Authors: James Ellroy
—Quédeselas. Ya he tenido bastante con tanta pelota de golf, tanto golf y tanto vagabundo. Llevo tres años sin beber gracias a Alcohólicos Anónimos. George, a pesar de lo que le quería, me suponía una carga horrible. Dios quiere que me separe de las viejas amistades. No estando George, puedo hacerlo. Así que quédese usted con las llaves, y le deseo lo mejor.
Las sacó de un cajón y me las entregó. Eran tres y estaban atadas a una patita de conejo.
—¿Cómo se llama el hotel? —pregunté.
—Hotel Westwood. Está en Los Ángeles West.
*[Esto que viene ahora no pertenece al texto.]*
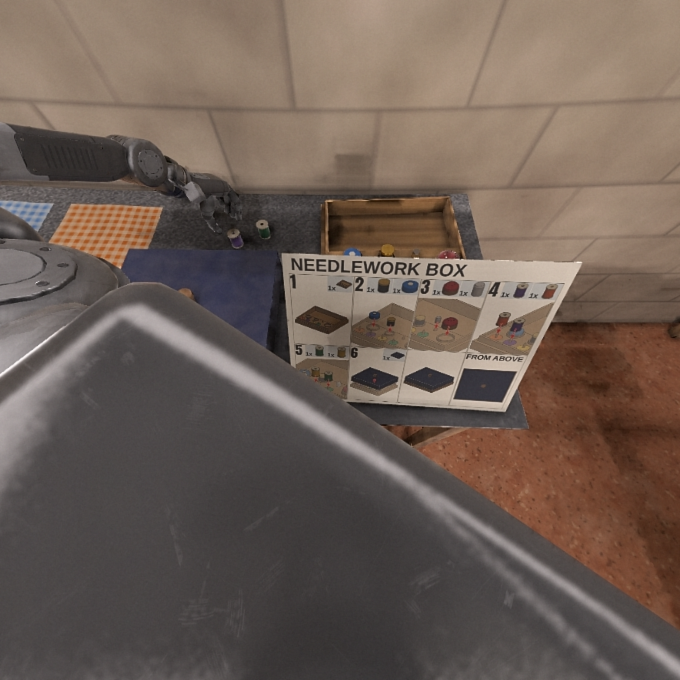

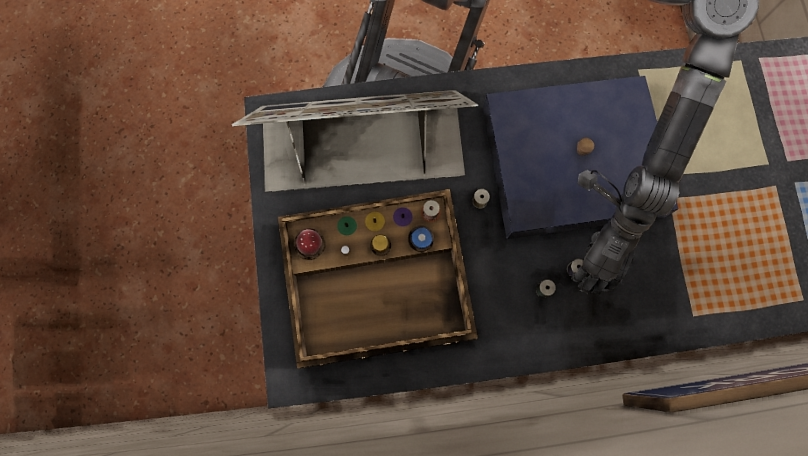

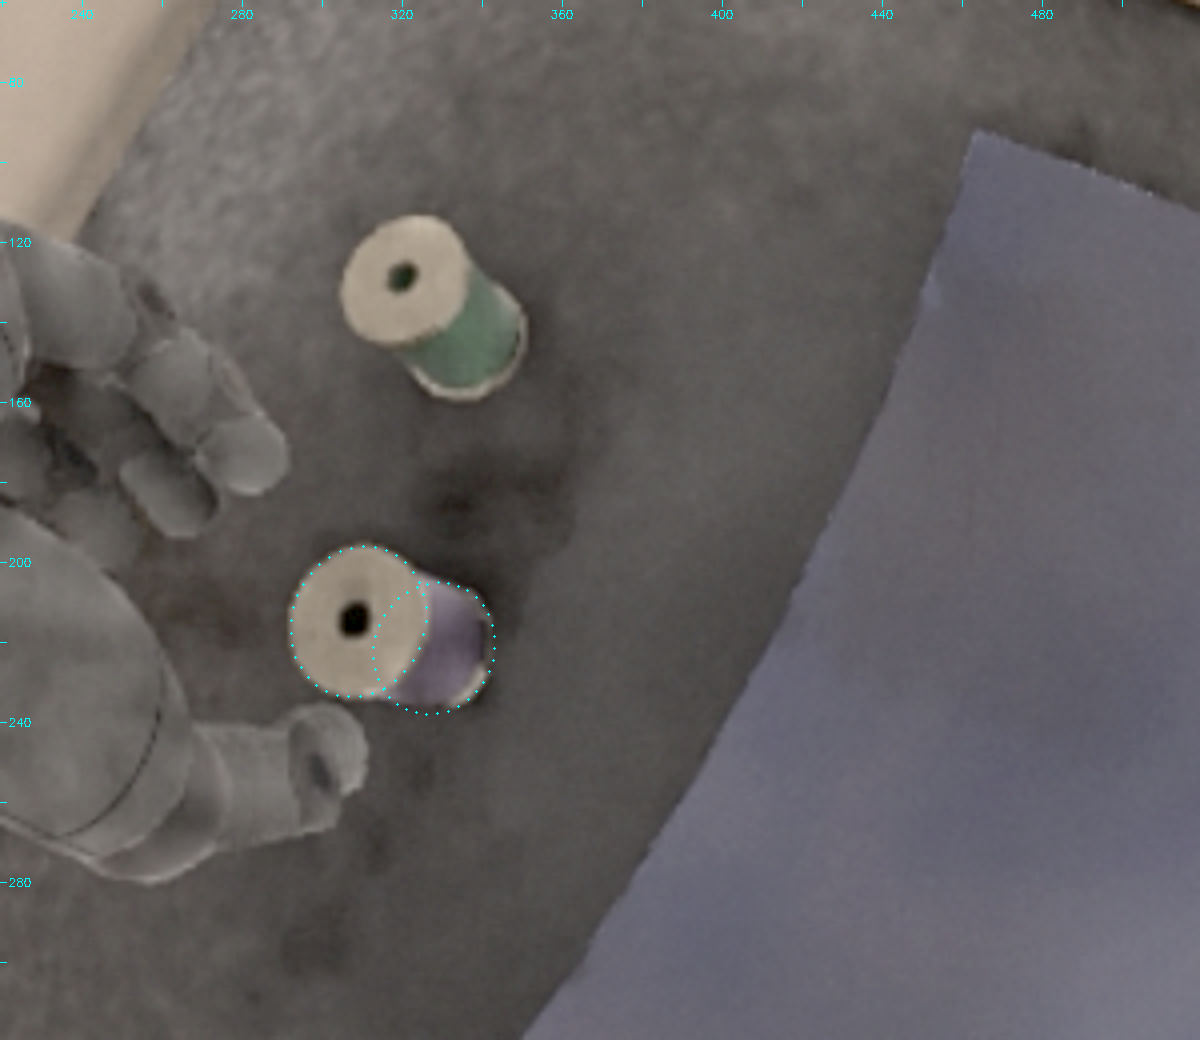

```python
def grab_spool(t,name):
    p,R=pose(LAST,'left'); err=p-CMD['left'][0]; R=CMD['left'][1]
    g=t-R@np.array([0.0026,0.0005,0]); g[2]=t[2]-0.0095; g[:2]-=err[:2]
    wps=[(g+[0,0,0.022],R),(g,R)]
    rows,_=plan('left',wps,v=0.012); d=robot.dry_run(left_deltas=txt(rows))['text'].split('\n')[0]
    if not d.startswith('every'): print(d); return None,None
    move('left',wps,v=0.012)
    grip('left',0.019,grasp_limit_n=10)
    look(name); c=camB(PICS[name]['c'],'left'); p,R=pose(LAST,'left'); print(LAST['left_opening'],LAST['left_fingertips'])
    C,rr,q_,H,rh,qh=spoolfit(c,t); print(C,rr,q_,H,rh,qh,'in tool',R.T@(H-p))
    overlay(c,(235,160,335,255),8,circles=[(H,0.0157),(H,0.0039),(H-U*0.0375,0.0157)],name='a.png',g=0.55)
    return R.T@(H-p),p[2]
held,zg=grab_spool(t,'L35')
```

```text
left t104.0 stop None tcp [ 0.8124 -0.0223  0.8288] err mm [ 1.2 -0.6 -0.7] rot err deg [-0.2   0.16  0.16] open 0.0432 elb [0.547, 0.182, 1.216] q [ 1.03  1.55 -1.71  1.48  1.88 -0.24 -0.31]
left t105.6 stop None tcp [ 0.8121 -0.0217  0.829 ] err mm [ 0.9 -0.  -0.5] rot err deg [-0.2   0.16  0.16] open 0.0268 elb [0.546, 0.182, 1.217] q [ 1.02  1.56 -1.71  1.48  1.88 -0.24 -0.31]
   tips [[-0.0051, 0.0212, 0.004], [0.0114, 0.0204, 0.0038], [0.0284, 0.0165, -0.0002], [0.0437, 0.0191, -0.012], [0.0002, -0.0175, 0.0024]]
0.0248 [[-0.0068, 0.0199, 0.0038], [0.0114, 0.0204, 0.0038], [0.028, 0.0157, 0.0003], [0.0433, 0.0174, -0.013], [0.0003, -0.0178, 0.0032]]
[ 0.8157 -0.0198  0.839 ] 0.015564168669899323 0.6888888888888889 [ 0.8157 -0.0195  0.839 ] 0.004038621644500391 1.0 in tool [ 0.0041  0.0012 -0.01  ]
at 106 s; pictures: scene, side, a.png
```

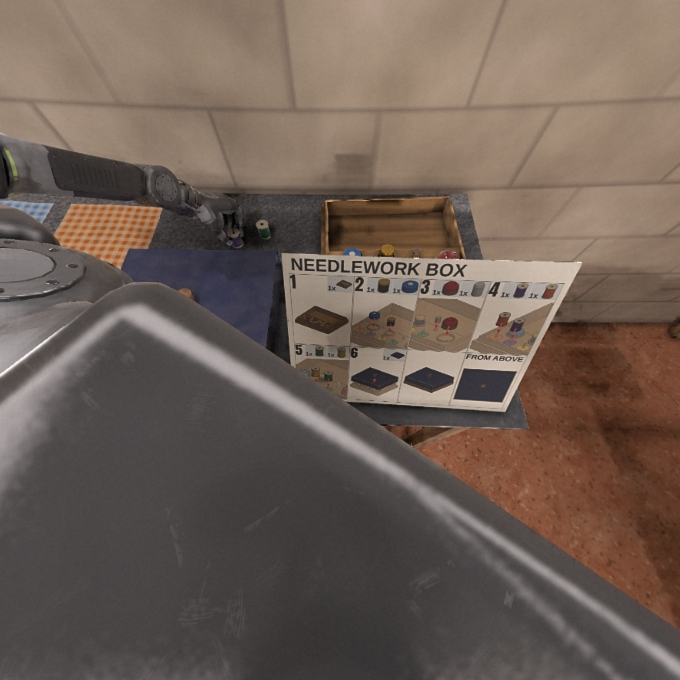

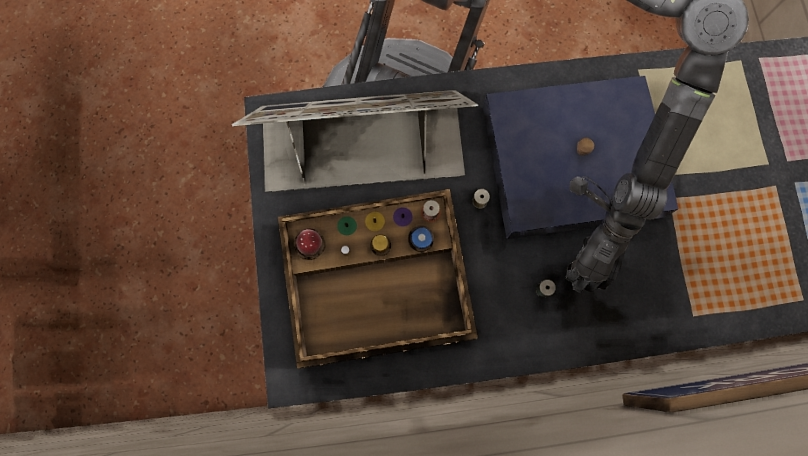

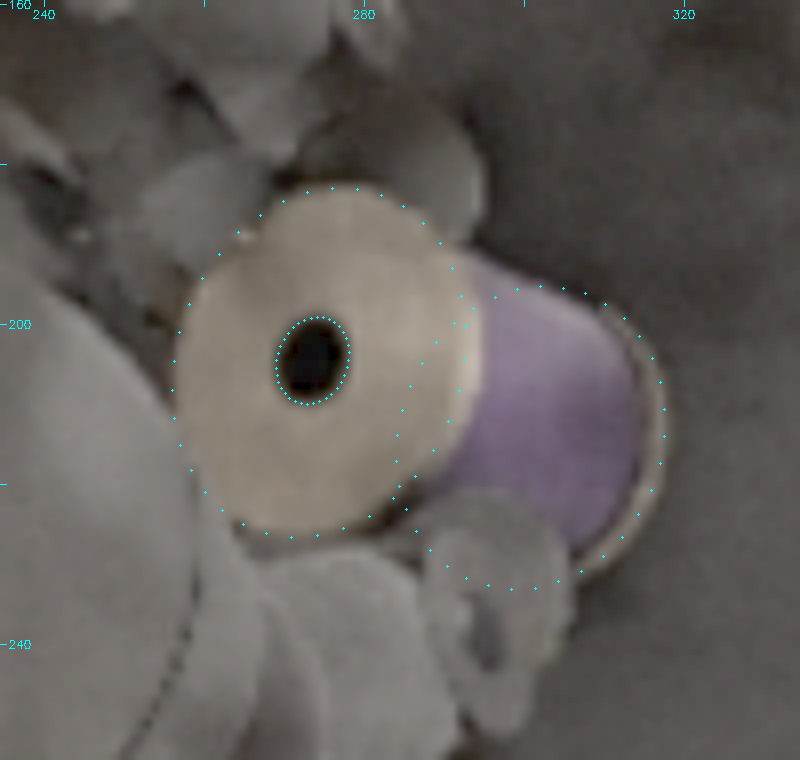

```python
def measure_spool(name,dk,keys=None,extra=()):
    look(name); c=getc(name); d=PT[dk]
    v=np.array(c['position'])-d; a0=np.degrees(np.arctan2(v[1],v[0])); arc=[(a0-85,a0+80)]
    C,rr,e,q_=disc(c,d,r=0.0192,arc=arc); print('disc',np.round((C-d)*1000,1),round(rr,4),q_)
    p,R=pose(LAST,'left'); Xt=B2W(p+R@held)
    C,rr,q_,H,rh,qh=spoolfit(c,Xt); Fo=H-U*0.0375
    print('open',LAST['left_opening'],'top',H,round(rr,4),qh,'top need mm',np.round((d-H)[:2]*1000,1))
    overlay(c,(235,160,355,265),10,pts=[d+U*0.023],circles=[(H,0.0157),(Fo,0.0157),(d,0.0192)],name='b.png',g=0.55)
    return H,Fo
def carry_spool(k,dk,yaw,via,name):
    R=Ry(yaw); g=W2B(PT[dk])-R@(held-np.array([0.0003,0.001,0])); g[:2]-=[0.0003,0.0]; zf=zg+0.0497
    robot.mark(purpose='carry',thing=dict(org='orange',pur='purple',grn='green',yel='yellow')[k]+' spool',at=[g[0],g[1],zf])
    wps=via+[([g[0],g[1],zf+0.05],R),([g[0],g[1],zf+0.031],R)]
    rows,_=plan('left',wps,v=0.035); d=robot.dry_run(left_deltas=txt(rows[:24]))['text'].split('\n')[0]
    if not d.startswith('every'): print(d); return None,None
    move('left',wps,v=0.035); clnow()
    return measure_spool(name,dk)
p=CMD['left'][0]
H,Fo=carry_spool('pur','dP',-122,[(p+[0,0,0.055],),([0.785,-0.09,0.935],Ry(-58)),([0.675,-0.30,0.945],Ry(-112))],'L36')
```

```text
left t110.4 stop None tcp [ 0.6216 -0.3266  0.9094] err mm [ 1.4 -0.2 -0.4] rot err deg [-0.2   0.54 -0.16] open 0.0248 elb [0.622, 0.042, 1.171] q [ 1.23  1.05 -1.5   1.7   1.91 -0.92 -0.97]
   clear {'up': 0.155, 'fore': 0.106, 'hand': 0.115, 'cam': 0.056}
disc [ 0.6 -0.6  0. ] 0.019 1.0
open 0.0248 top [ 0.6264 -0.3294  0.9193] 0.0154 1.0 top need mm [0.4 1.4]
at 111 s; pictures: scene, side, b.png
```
El número de la habitación viene en la llave grande.
Le di las gracias y me guardé el premio.
—Una última cosa antes de que me vaya —dije—. ¿Sabe usted de una libreta que tenía Freddy?
—No, lo siento.
—No lo sienta, me ha proporcionado usted una gran ayuda.
Nos dimos la mano y salí de la caravana.
—Que Dios le bendiga —dijo ella cuando me marchaba.
No me tomé en serio la bendición. No podía, estaba flotando en la nube de mi propia omnipotencia. Me detuve en un motel barato, en Indio, que estaba bastante sucio, pero tenía aire acondicionado. Por la mañana volví a Los Ángeles.
Lo primero que hice al llegar a Los Ángeles fue ir al registro civil que está situado en North Broadway. Iba armado con dos fechas de nacimiento y pretendía probar a través de los certificados de nacimiento una teoría que comenzaba a cobrar forma en mi mente. Le expliqué a la mujer negra de la ventanilla que mi nombre era Frederick Baker, que había nacido el 14/7/43 y que necesitaba una copia de mi certificado de nacimiento porque me acababan de robar todos mis documentos. Le pedí además que me trajera también el de mi hermana, porque iba a hacer un viaje a Europa y necesitaba la copia para sacarse el pasaporte.
Le di la fecha de nacimiento de Jane: 11/3/52 y me senté a esperar. Volvió a los quince minutos con los resultados que yo esperaba. Por ahora mi teoría era válida. Me fié de que las fechas que Jensen, de la policía de L. A., me había proporcionado eran las correctas. Si la siguiente estrategia no me funcionaba, me harían falta los nombres de todos los nacidos en esas fechas, lo cual resultaría bastante complicado de conseguir e incluso totalmente inútil; porque si Jane y Fat Dog habían nacido fuera del condado de Los Ángeles ya me podía dar por vencido.
Puse en práctica la siguiente táctica: fui a ver a otro empleado y le conté la misma historia, sólo que esta vez cambié el nombre de Baker por el de Kupferman. Esperé durante veinte minutos en la abarrotada sala de espera hasta que el empleado dijo: «¡Kupferman!» Aunque ya me lo esperaba, me quedé de piedra. Le pagué el servicio al hombre con manos temblorosas y me metí en una sala para leer las copias, mientras trataba de contener los temblores, Frederick Richard Kupferman nació en el Cedars of Lebanon Hospital el 14 de julio de 1943. Pesaba nueve libras con seis onzas. Fue un perro gordo desde el principio. Sus padres figuraban bajo los nombres de Solomon Kupferman de Los Ángeles y Louisa Jane Hall de Pasadena. Jane Elizabeth Kupferman había nacido en el mismo hospital y de los mismos padres el 11 de marzo de 1952. Todo estaba relacionado. El antisemita resultó ser judío. La querida violoncelista era la hija. Todo ello venía a explicar el interés de Kupferman por los hermanos Baker, lo cual explicaba su amor paternal por Jane Baker y su resistencia a enfrentarse con las psicosis de Fat Dog. Los dos habían nacido con nueve años de diferencia de la misma mujer y sin estar casados los padres. Las uniones extramatrimoniales estaban muy mal vistas entonces. ¿Por qué no se habían casado? ¿A qué se debía el espacio de nueve años entre ambos nacimientos? ¿Con quién había vivido el pequeño Freddy durante esos nueve años?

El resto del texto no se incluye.